Sorry to do this, but could you explain how the fields cancel on the opposite side of the particle that created the applied electric field? To me it seems the fields created by the positive and negative charges from the plate cancel outside the plate. But the electric field from the source (charge that induced applied electric field) is still present. So at the opposite end of the applied charge exists the applied electric field, is that correct?
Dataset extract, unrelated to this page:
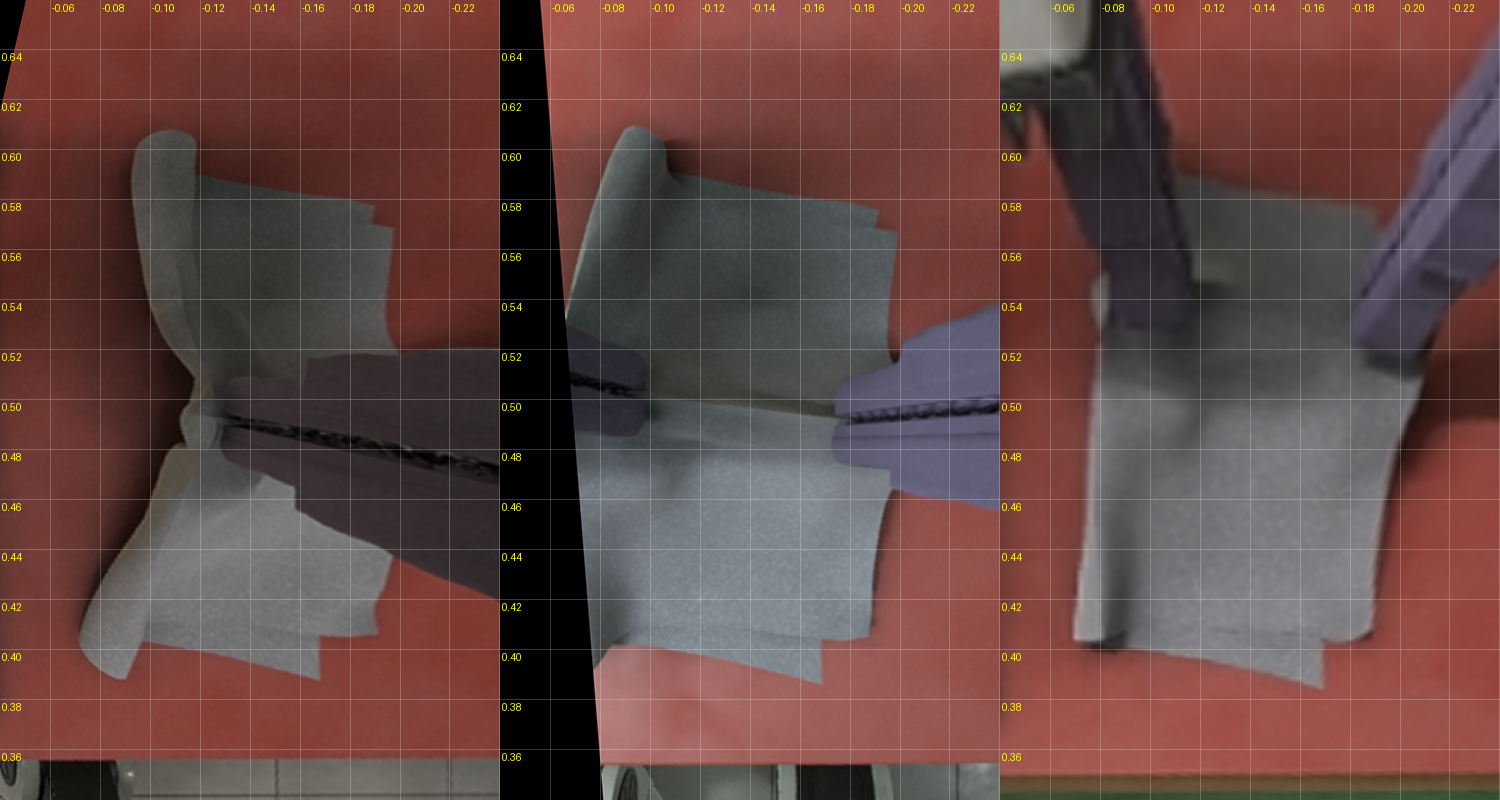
Correct. The electric field lines stop at the side of the conductor that has the negative induced charges and restart at the other side that has the positive charges. Inside the conductor there is no electric field. Cepheid is right. A picture is worth a lot in this case. I'll see if I can find one.

 

[kuruman]

OK, here is a picture as an attachment. The blue area is a piece of the conducting slab. Note that electric field lines start at + charges and stop at - charges. The black field lines that are generated by charges outside the conductor are canceled by the red lines so that the net field inside the conductor is zero as it should.

 

[cepheid]

The wikipedia page for "Faraday Cage" has a great animation.

 

[jeff1evesque]

OK, here is a picture as an attachment. The blue area is a piece of the conducting slab. Note that electric field lines start at + charges and stop at - charges. The black field lines that are generated by charges outside the conductor are canceled by the red lines so that the net field inside the conductor is zero as it should.
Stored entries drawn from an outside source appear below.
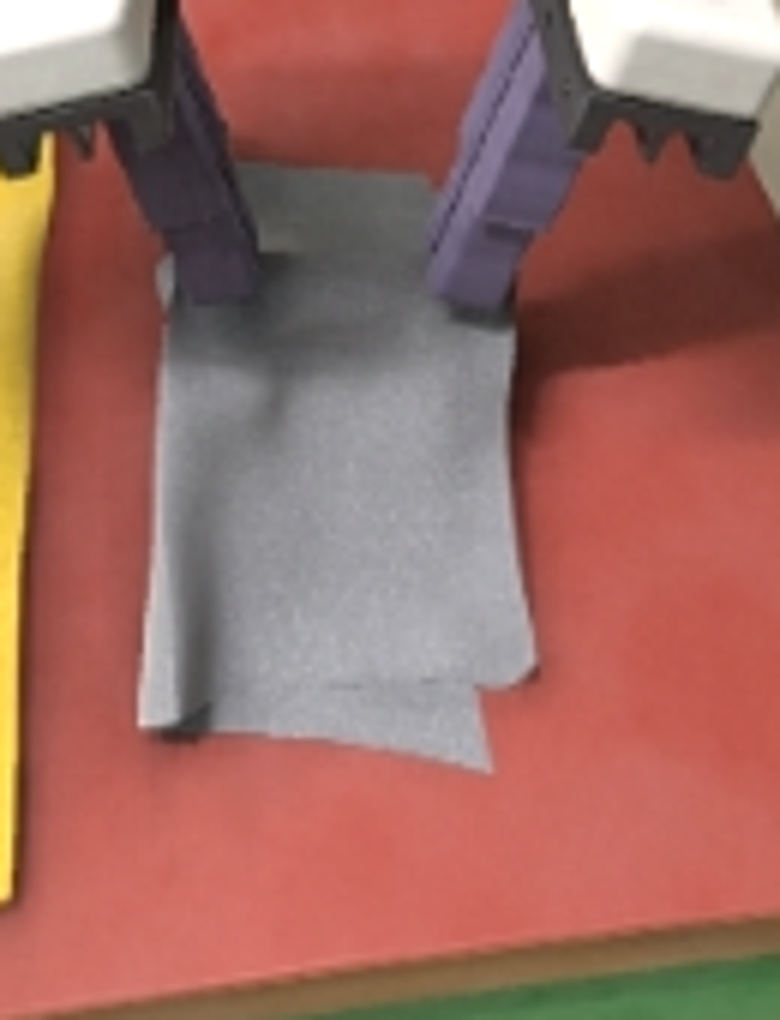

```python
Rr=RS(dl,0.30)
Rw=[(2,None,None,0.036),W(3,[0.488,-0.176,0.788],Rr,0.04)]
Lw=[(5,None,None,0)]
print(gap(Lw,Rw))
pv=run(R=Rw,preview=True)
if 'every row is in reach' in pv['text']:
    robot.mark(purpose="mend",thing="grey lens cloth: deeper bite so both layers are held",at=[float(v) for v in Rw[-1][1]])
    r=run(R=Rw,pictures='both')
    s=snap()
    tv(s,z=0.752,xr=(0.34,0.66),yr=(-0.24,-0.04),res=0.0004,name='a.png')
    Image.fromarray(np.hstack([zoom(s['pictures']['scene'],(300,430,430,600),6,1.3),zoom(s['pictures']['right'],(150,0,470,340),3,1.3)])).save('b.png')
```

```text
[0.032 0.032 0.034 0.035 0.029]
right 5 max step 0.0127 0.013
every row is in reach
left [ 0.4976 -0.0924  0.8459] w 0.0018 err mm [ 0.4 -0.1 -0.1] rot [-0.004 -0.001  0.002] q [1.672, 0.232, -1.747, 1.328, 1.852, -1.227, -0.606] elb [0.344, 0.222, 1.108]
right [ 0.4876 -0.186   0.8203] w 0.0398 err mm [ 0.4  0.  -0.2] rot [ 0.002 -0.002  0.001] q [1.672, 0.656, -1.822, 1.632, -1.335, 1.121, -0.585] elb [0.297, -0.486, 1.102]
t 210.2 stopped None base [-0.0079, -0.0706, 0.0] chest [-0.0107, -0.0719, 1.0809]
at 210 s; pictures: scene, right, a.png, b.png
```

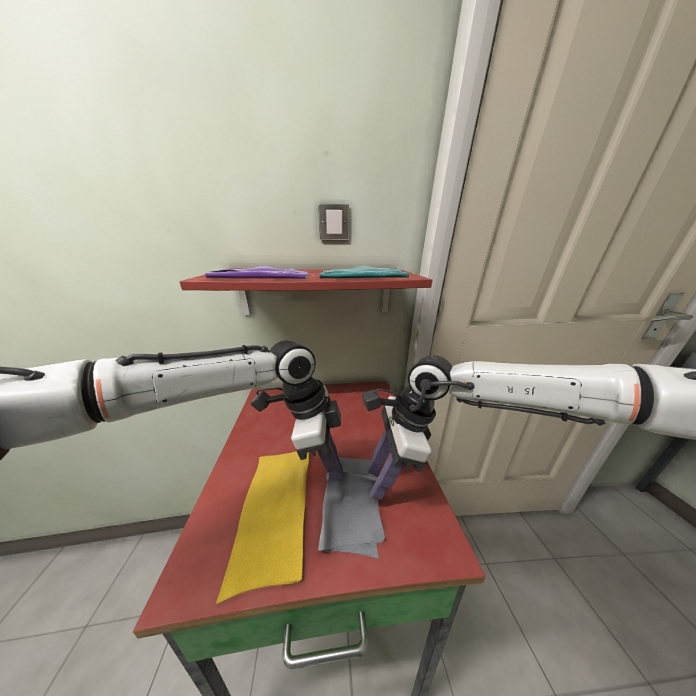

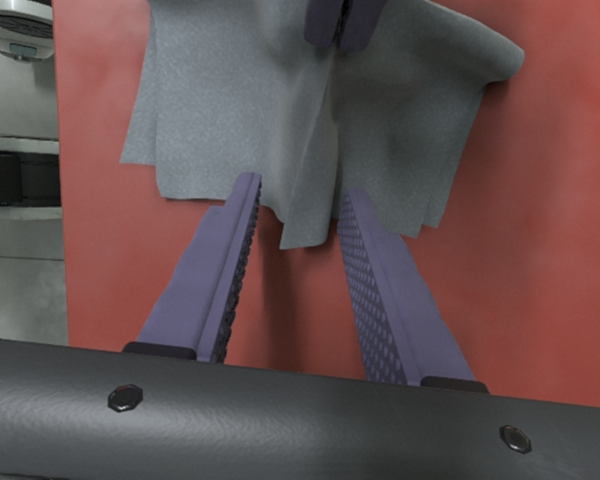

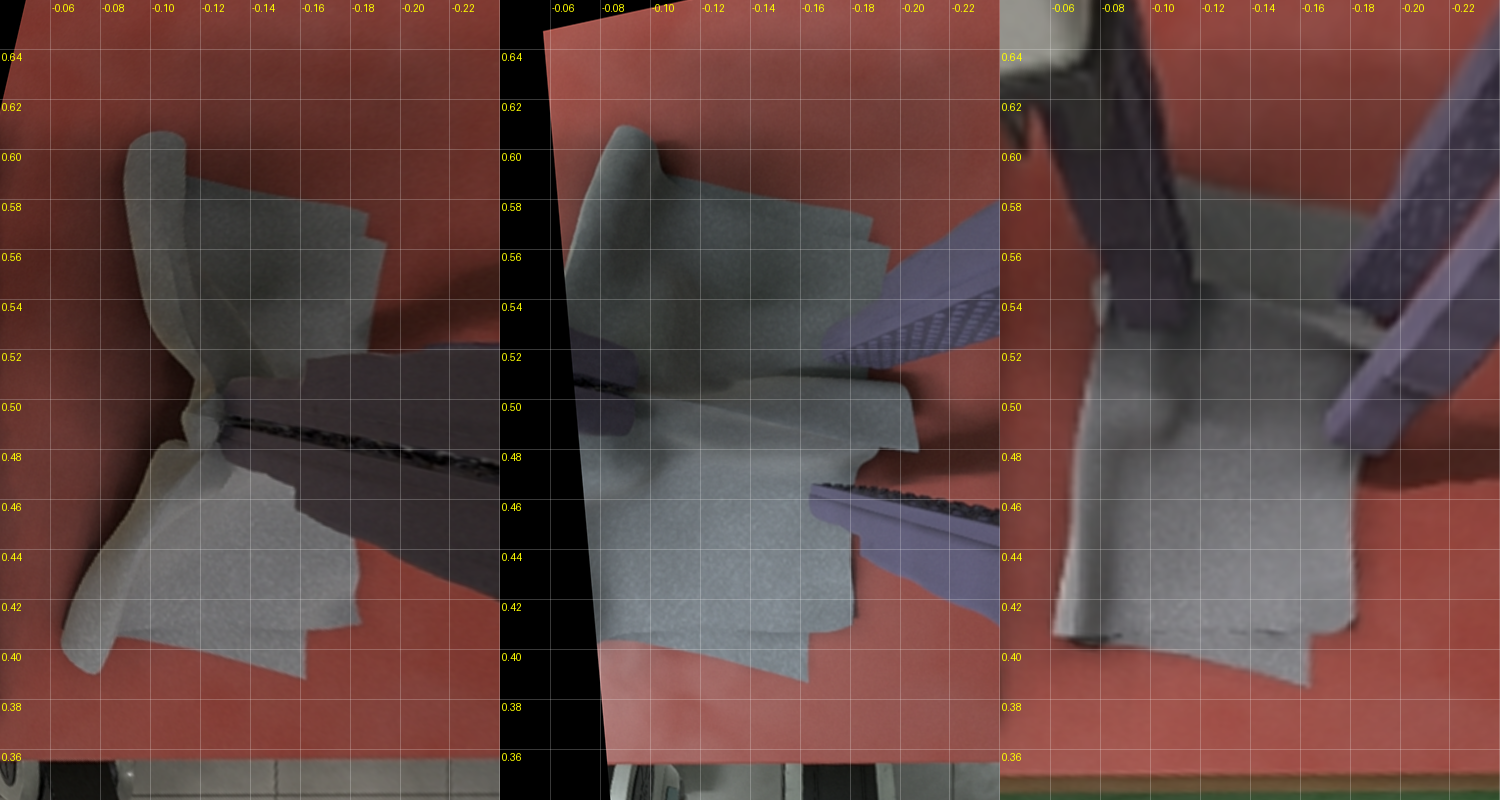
Cool, that's exactly how I pictured it. However, if the "black field lines" continue on the other side of the conducting slab, then is it still a shield? It seems if outside electric field exists on the opposite side of a conductor, it does not have the qualities of a shield. But most circuit boards have a solid conductor "to provide shielding"- which is similar to what I am trying to understand. By what we've found, the applied electric field will surely influence the circuitry behind the shield.

 

[cepheid]

Cool, that's exactly how I pictured it. However, if the "black field lines" continue on the other side of the conducting slab, then is it still a shield? It seems if outside electric field exists on the opposite side of a conductor, it does not have the qualities of a shield. But most circuit boards have a solid conductor "to provide shielding"- which is similar to what I am trying to understand. By what we've found, the applied electric field will surely influence the circuitry behind the shield.

I guess for a single flat slab, that would be true. But look at the Wikipedia animation for Faraday Cage that I mentioned. If the electronics are fully enclosed (the shielding goes all the way around like a cage), then the separation of charge occurs between the "near side" and "far side" of the enclosure, leaving the hollow space within it devoid of any electric field.